Department of Molecular Biology and Biotechnology, University of Dar es Salaam, Dar es Salaam, Tanzania.
Mbeya College of Health and Allied Sciences, University of Dar es Salaam, Mbeya, Tanzania.
Cancer Med. 2023 Feb;12(3):3395-3409. doi: 10.1002/cam4.5091. Epub 2022 Jul 31.
Growing prevalence and aggressiveness of breast cancer (BC) among East African women strongly indicate that the genetic risk factor implicated in the etiology of the disease may have a key role. Germline pathogenic variants in BRCA1 and BRCA2 (BRCA1/2) are known to increase the lifetime risk of BC. This study investigated the prevalence and spectrum of germline single nucleotide variant/insertion and deletion (SNV/indel), and copy number variations (CNVs) in BRCA1/2 among Tanzanian BC patients, and evaluated the associations of identified variants with patient's socio-demographic and histopathological characteristics.
One hundred BC patients were examined for BRCA1/2 variants using next-generation sequencing (NGS). Sanger sequencing and multiplex ligation-dependent probe amplification (MLPA) assay were performed for the confirmation of SNV/indel and CNVs, respectively.

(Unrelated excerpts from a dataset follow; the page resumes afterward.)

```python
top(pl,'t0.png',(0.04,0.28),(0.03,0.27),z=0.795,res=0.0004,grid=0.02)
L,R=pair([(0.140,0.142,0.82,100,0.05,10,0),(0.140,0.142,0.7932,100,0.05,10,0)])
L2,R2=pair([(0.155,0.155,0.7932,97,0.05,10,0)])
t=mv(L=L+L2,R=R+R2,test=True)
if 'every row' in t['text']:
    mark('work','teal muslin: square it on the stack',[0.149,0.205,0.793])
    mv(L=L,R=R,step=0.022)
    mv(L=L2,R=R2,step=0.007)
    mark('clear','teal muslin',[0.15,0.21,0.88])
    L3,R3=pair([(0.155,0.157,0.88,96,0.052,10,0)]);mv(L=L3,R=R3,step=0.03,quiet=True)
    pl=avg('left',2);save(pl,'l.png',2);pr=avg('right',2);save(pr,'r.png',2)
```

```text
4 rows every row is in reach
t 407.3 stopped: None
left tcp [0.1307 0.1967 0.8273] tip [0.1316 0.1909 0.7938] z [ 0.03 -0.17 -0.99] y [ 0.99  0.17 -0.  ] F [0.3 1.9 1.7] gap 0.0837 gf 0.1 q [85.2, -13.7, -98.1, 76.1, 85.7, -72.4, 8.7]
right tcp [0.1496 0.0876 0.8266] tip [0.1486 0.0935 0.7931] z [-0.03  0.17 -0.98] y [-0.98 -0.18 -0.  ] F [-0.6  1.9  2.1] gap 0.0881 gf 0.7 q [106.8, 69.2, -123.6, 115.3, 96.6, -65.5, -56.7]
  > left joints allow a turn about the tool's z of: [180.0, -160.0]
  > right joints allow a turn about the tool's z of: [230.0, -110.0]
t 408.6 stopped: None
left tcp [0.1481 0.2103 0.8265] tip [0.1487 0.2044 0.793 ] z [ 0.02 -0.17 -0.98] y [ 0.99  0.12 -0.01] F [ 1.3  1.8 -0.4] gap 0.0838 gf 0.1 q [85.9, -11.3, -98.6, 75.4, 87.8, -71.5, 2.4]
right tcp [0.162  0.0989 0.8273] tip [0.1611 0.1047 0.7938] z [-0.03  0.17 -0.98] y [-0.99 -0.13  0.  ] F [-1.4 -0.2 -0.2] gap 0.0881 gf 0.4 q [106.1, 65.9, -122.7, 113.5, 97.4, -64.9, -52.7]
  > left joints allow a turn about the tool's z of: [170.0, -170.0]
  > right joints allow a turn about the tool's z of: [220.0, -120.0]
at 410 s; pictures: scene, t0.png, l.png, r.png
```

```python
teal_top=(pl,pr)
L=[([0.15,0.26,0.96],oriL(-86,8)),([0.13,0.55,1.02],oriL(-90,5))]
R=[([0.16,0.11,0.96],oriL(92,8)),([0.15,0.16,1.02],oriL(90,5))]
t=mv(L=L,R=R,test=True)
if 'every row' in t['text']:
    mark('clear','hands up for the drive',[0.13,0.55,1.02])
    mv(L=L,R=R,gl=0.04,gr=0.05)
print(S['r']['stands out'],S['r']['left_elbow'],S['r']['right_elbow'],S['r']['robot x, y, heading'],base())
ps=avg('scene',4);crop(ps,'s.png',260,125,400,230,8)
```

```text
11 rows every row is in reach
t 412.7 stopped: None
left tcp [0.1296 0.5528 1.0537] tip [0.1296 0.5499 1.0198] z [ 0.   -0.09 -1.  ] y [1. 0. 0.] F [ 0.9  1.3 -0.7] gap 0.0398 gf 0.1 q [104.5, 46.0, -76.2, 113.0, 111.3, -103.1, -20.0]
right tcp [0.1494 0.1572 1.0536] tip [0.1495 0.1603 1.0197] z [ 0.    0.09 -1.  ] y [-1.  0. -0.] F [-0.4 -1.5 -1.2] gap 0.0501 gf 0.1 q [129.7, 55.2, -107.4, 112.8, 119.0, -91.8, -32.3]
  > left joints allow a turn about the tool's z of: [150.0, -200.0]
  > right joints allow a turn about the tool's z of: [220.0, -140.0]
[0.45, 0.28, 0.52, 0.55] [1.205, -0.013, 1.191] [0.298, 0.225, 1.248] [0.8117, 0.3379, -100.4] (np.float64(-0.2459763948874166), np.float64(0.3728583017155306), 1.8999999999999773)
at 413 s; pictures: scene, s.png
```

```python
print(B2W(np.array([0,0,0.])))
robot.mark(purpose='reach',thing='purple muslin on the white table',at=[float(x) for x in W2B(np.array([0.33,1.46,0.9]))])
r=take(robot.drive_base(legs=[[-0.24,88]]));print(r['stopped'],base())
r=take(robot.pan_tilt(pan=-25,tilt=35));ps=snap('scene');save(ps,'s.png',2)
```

Six germline SNV/indel pathogenic variants were detected from six unrelated patients. Five of these variants were identified in BRCA1, and one in BRCA2. We also identified, in one patient, one variant of uncertain clinical significance (VUS). CNV was not detected in any of the BC patients. Furthermore, we found that in our cohort, BRCA1/2 variant carriers were triple-negative BC patients (p = 0.019).
Our study provides first insight into BC genetic landscape by the use of NGS in the under-represented East African Tanzanian populations. Our findings support the importance of genetic risk factors in BC etiology in Tanzania and showed a relatively high overall prevalence (6%) of germline BRCA1/2 pathogenic variants in BC patients. Therefore, our results indicate that BRCA1/2 pathogenic variants may well contribute to BC incidence in Tanzania. Thus, the identification of frequent variants in BRCA1/2 genes will enable implementation of rapid, inexpensive population-specific BRCA1/2 genetic testing, particularly for triple-negative BC patients known for their high prevalence in Tanzania. This will, in turn, greatly contributes to provide effective therapeutic strategies.
东非国家的乳腺癌(BC)发病率和侵袭性日益增高,强烈表明与疾病病因相关的遗传风险因素可能发挥关键作用。BRCA1 和 BRCA2(BRCA1/2)种系致病性变异可显著增加终生 BC 发病风险。本研究调查了坦桑尼亚 BC 患者 BRCA1/2 种系单核苷酸变异/插入缺失(SNV/indel)和拷贝数变异(CNV)的流行率和谱,并评估了所识别变异与患者社会人口统计学和组织病理学特征的相关性。
采用下一代测序(NGS)对 100 例 BC 患者进行 BRCA1/2 变异检测。采用 Sanger 测序和多重连接依赖性探针扩增(MLPA)法分别对 SNV/indel 和 CNV 进行确认。
从 6 名无血缘关系的患者中检测到 6 种种系 SNV/indel 致病性变异。其中 5 种变异位于 BRCA1,1 种位于 BRCA2。我们还在 1 名患者中发现了 1 种意义不明的变异(VUS)。在任何 BC 患者中均未检测到 CNV。此外,我们发现,在我们的队列中,BRCA1/2 变异携带者为三阴性 BC 患者(p=0.019)。
本研究首次利用 NGS 技术在代表性不足的东非坦桑尼亚人群中对 BC 遗传图谱进行了研究。我们的发现支持遗传因素在坦桑尼亚 BC 发病机制中的重要性,并显示了 BC 患者中种系 BRCA1/2 致病性变异的总体较高流行率(6%)。因此,我们的结果表明,BRCA1/2 致病性变异可能是导致坦桑尼亚 BC 发病率升高的原因之一。因此,识别 BRCA1/2 基因中的常见变异将能够实现快速、经济的基于人群的 BRCA1/2 基因检测,特别是对在坦桑尼亚高发的三阴性 BC 患者。这反过来将极大地有助于提供有效的治疗策略。